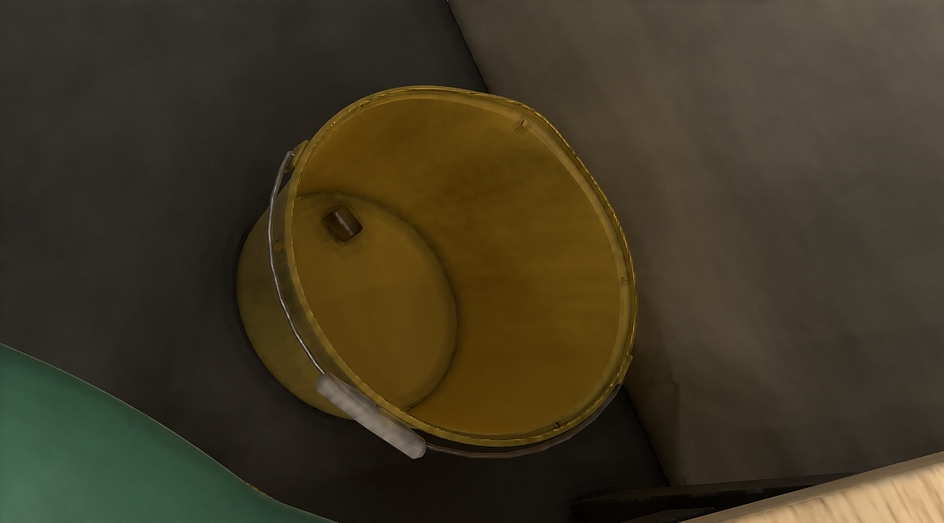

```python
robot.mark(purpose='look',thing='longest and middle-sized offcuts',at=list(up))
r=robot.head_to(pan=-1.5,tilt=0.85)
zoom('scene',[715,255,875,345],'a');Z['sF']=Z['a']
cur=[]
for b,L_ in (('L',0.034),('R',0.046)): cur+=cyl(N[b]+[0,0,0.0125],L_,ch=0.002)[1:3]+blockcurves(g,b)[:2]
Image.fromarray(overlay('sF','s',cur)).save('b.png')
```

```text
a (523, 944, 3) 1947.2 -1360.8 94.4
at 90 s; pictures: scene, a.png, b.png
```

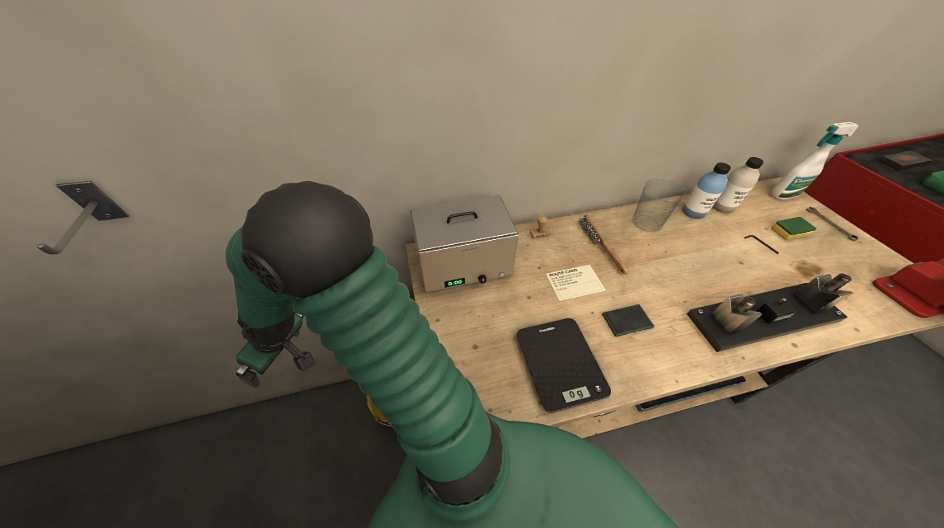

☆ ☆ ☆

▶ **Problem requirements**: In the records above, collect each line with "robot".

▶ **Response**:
robot.mark(purpose='look',thing='longest and middle-sized offcuts',at=list(up))
r=robot.head_to(pan=-1.5,tilt=0.85)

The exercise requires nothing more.